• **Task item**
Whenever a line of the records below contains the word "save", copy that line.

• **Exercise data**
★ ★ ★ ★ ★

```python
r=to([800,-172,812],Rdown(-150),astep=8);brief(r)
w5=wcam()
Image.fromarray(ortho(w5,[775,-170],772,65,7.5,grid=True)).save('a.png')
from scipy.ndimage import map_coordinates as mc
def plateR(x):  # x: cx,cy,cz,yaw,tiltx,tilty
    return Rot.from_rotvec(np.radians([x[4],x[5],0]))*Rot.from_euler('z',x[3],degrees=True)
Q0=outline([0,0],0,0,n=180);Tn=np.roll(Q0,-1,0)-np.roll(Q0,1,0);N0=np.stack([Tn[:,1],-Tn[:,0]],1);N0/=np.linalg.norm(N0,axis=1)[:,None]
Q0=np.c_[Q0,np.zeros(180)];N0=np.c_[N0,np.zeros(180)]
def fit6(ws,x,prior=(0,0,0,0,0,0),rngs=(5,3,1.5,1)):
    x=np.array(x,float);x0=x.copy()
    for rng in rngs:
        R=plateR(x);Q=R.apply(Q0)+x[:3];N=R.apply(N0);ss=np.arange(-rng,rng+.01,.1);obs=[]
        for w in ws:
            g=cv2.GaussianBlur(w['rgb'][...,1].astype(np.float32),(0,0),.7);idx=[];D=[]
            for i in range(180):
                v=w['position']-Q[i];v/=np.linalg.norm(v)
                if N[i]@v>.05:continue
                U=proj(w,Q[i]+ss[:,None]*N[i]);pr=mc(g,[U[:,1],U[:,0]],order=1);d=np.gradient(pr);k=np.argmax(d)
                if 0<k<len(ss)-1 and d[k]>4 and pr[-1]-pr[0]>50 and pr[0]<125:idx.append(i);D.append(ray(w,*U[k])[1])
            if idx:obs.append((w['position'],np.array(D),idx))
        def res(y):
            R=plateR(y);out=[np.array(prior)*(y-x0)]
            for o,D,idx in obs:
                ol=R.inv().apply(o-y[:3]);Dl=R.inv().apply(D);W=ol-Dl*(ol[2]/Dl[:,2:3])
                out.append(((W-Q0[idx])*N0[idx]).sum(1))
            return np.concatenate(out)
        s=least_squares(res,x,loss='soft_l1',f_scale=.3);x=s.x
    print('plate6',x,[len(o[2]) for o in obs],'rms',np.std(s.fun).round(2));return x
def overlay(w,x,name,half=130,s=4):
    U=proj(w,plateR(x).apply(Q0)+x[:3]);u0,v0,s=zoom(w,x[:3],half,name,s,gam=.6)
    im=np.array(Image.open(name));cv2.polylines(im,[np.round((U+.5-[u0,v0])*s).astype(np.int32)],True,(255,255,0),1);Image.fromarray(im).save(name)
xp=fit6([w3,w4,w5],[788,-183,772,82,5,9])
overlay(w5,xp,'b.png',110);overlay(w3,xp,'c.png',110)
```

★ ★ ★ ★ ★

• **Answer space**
Image.fromarray(ortho(w5,[775,-170],772,65,7.5,grid=True)).save('a.png')
    im=np.array(Image.open(name));cv2.polylines(im,[np.round((U+.5-[u0,v0])*s).astype(np.int32)],True,(255,255,0),1);Image.fromarray(im).save(name)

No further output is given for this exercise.